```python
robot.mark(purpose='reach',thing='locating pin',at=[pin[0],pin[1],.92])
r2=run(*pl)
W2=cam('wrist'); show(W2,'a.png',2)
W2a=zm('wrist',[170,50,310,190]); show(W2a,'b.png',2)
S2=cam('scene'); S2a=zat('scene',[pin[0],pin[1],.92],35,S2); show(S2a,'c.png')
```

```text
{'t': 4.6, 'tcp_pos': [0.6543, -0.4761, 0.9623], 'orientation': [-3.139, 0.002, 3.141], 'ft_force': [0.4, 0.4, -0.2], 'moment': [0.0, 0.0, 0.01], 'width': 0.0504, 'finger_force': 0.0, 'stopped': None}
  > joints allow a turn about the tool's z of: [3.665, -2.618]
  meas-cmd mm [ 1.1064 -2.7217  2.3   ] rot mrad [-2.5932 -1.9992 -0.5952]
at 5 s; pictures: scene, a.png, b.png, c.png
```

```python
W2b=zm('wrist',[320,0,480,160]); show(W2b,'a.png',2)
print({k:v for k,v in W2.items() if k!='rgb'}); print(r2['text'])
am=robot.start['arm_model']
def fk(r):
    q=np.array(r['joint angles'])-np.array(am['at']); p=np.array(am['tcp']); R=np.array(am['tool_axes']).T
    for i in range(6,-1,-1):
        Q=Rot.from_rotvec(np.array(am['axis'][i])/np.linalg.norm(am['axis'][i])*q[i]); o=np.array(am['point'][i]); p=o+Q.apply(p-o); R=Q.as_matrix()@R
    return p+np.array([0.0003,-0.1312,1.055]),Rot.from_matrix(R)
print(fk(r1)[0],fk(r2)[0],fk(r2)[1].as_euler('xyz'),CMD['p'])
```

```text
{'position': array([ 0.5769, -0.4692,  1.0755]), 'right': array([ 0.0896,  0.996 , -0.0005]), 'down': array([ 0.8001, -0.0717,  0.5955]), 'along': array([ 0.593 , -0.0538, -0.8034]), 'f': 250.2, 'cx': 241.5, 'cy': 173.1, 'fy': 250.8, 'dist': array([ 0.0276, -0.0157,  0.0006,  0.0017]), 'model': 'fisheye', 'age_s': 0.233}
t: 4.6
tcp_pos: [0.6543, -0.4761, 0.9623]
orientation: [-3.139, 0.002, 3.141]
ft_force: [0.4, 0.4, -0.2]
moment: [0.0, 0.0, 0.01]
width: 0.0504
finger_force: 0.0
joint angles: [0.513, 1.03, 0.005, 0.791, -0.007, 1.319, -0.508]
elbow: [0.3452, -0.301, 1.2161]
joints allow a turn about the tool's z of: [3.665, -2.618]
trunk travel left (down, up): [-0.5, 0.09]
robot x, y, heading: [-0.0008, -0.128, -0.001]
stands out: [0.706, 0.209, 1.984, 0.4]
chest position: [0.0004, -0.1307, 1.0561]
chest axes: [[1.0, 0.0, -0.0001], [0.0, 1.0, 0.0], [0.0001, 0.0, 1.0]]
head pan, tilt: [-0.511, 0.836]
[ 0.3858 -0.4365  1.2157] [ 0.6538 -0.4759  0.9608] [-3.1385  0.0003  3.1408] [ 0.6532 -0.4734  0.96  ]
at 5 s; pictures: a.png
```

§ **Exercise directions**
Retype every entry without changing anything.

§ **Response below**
```python
robot.mark(purpose='reach',thing='locating pin',at=[pin[0],pin[1],.92])
r2=run(*pl)
W2=cam('wrist'); show(W2,'a.png',2)
W2a=zm('wrist',[170,50,310,190]); show(W2a,'b.png',2)
S2=cam('scene'); S2a=zat('scene',[pin[0],pin[1],.92],35,S2); show(S2a,'c.png')
```

```text
{'t': 4.6, 'tcp_pos': [0.6543, -0.4761, 0.9623], 'orientation': [-3.139, 0.002, 3.141], 'ft_force': [0.4, 0.4, -0.2], 'moment': [0.0, 0.0, 0.01], 'width': 0.0504, 'finger_force': 0.0, 'stopped': None}
  > joints allow a turn about the tool's z of: [3.665, -2.618]
  meas-cmd mm [ 1.1064 -2.7217  2.3   ] rot mrad [-2.5932 -1.9992 -0.5952]
at 5 s; pictures: scene, a.png, b.png, c.png
```

```python
W2b=zm('wrist',[320,0,480,160]); show(W2b,'a.png',2)
print({k:v for k,v in W2.items() if k!='rgb'}); print(r2['text'])
am=robot.start['arm_model']
def fk(r):
    q=np.array(r['joint angles'])-np.array(am['at']); p=np.array(am['tcp']); R=np.array(am['tool_axes']).T
    for i in range(6,-1,-1):
        Q=Rot.from_rotvec(np.array(am['axis'][i])/np.linalg.norm(am['axis'][i])*q[i]); o=np.array(am['point'][i]); p=o+Q.apply(p-o); R=Q.as_matrix()@R
    return p+np.array([0.0003,-0.1312,1.055]),Rot.from_matrix(R)
print(fk(r1)[0],fk(r2)[0],fk(r2)[1].as_euler('xyz'),CMD['p'])
```

```text
{'position': array([ 0.5769, -0.4692,  1.0755]), 'right': array([ 0.0896,  0.996 , -0.0005]), 'down': array([ 0.8001, -0.0717,  0.5955]), 'along': array([ 0.593 , -0.0538, -0.8034]), 'f': 250.2, 'cx': 241.5, 'cy': 173.1, 'fy': 250.8, 'dist': array([ 0.0276, -0.0157,  0.0006,  0.0017]), 'model': 'fisheye', 'age_s': 0.233}
t: 4.6
tcp_pos: [0.6543, -0.4761, 0.9623]
orientation: [-3.139, 0.002, 3.141]
ft_force: [0.4, 0.4, -0.2]
moment: [0.0, 0.0, 0.01]
width: 0.0504
finger_force: 0.0
joint angles: [0.513, 1.03, 0.005, 0.791, -0.007, 1.319, -0.508]
elbow: [0.3452, -0.301, 1.2161]
joints allow a turn about the tool's z of: [3.665, -2.618]
trunk travel left (down, up): [-0.5, 0.09]
robot x, y, heading: [-0.0008, -0.128, -0.001]
stands out: [0.706, 0.209, 1.984, 0.4]
chest position: [0.0004, -0.1307, 1.0561]
chest axes: [[1.0, 0.0, -0.0001], [0.0, 1.0, 0.0], [0.0001, 0.0, 1.0]]
head pan, tilt: [-0.511, 0.836]
[ 0.3858 -0.4365  1.2157] [ 0.6538 -0.4759  0.9608] [-3.1385  0.0003  3.1408] [ 0.6532 -0.4734  0.96  ]
at 5 s; pictures: a.png
```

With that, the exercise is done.